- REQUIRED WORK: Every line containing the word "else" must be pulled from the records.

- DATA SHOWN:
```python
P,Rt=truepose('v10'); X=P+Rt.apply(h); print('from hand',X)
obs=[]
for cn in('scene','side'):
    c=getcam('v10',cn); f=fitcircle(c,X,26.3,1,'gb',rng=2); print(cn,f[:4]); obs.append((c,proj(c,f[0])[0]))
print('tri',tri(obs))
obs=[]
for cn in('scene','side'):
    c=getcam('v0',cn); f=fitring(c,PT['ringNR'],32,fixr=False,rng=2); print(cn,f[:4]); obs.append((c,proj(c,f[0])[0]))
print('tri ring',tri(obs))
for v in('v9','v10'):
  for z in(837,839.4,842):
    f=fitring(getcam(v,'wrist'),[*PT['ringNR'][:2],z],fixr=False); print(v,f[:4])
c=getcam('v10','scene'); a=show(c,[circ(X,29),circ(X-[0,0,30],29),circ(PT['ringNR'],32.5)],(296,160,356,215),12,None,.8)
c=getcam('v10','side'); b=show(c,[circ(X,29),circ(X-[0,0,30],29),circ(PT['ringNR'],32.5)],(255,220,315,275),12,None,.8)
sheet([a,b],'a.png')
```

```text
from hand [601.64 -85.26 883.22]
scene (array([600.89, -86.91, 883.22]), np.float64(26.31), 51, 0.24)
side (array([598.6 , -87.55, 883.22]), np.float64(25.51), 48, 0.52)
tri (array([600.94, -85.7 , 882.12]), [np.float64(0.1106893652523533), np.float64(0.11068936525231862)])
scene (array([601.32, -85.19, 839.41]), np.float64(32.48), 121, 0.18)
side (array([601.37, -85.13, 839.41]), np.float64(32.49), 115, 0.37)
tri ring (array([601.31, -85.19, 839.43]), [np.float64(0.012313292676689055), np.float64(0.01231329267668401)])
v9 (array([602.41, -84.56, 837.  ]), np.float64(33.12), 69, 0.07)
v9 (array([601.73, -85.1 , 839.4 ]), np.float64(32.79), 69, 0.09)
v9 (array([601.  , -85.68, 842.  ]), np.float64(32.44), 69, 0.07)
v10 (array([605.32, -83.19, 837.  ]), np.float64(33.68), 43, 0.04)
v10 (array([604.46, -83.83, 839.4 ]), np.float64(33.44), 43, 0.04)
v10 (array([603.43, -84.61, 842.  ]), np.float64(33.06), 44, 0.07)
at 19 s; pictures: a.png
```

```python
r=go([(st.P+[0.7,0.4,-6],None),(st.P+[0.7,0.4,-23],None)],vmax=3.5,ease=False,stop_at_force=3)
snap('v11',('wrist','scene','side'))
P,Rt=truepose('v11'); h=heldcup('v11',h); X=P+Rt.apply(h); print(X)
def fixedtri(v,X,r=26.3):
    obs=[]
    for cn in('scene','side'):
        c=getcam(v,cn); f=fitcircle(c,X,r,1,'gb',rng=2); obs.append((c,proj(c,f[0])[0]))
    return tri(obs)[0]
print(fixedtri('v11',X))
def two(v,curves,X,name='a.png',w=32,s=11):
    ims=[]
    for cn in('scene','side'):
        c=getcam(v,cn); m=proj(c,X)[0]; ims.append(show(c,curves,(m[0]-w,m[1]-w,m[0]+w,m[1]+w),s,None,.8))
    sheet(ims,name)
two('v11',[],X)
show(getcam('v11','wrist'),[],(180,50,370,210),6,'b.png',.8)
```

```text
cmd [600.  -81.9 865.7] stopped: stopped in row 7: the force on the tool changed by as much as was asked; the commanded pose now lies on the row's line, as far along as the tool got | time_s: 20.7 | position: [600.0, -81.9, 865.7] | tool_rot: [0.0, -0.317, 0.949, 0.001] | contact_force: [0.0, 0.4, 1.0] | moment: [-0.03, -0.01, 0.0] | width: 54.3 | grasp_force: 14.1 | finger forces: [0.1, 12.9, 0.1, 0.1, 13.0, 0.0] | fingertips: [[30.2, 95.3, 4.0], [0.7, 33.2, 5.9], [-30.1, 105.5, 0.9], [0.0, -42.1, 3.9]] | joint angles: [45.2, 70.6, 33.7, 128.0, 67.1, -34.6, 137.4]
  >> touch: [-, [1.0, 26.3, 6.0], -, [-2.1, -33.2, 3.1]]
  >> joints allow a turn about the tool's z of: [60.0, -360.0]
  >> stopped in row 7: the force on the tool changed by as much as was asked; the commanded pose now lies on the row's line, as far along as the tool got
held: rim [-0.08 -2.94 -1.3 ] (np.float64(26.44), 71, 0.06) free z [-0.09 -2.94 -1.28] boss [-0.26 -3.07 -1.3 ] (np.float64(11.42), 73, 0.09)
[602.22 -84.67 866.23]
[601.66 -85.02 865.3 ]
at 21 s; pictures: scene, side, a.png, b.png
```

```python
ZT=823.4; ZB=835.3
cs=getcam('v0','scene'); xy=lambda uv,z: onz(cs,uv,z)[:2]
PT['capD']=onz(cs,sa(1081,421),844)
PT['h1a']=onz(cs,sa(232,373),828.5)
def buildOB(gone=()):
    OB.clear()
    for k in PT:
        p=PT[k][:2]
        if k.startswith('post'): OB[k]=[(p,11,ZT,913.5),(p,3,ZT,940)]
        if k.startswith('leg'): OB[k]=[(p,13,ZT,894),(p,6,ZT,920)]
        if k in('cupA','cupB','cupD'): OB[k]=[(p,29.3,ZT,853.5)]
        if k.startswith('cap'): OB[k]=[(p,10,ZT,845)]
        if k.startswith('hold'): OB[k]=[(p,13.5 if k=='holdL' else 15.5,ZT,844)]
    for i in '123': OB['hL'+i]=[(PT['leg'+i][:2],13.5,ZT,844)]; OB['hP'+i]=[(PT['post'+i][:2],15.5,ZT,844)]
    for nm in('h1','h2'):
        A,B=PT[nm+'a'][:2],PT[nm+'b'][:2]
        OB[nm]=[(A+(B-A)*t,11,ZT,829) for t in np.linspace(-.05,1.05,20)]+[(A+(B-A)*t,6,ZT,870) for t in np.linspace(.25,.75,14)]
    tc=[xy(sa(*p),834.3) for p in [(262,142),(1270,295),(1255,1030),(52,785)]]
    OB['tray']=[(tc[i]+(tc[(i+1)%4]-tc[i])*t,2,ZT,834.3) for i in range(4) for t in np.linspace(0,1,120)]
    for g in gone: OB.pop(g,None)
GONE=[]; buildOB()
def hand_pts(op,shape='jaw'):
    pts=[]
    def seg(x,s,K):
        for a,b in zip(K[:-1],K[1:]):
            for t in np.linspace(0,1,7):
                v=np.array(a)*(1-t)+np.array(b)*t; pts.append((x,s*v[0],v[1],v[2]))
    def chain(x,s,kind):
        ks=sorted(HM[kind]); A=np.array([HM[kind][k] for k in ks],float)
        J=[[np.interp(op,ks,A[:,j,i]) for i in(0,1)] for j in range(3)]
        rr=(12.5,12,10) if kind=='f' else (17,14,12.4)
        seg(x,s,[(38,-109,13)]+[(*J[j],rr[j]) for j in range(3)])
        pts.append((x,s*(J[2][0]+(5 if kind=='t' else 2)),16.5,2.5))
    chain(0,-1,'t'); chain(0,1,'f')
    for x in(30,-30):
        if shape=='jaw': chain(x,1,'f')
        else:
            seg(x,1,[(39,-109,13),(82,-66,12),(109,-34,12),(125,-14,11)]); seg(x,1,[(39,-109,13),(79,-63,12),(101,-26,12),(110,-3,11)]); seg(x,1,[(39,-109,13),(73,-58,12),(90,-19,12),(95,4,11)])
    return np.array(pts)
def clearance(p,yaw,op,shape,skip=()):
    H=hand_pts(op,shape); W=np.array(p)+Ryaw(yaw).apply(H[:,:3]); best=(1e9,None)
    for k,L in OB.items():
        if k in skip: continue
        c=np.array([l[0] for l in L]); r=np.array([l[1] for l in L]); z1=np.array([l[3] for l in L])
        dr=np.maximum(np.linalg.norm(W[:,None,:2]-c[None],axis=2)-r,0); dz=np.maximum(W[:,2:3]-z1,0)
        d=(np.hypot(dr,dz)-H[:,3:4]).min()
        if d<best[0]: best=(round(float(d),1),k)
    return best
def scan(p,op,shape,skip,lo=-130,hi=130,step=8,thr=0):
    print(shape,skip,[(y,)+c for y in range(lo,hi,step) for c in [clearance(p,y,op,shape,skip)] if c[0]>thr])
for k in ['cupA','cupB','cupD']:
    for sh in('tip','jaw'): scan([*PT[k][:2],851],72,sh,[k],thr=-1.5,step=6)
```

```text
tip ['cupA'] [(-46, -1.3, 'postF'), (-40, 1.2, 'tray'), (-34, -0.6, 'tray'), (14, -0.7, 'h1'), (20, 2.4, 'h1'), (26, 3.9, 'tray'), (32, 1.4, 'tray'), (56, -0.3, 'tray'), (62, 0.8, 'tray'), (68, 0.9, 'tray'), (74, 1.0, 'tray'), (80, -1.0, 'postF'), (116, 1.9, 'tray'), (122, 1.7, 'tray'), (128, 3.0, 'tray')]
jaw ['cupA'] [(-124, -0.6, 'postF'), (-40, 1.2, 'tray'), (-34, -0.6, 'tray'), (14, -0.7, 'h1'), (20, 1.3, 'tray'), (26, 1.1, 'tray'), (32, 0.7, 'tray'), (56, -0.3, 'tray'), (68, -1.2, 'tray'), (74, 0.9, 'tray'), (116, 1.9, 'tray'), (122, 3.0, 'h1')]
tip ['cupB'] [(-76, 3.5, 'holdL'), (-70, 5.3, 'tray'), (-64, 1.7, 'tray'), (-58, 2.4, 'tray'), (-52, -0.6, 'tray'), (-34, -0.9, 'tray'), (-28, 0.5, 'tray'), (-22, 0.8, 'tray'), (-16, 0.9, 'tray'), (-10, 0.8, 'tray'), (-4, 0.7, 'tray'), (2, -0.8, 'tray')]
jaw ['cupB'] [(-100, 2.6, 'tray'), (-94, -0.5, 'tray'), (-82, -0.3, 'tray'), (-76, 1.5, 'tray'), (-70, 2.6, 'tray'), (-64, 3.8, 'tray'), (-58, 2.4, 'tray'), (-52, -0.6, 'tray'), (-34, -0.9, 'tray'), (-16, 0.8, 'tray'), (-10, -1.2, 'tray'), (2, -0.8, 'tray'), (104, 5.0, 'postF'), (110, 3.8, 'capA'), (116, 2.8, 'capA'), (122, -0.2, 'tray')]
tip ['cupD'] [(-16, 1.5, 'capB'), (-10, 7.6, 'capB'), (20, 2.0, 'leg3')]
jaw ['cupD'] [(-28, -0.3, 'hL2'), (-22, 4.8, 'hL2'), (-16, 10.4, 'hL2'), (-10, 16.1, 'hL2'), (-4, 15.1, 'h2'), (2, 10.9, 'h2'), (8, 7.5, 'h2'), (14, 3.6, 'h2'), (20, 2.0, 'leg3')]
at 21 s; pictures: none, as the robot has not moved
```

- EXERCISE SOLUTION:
        if k.startswith('hold'): OB[k]=[(p,13.5 if k=='holdL' else 15.5,ZT,844)]
        rr=(12.5,12,10) if kind=='f' else (17,14,12.4)
        pts.append((x,s*(J[2][0]+(5 if kind=='t' else 2)),16.5,2.5))
        else:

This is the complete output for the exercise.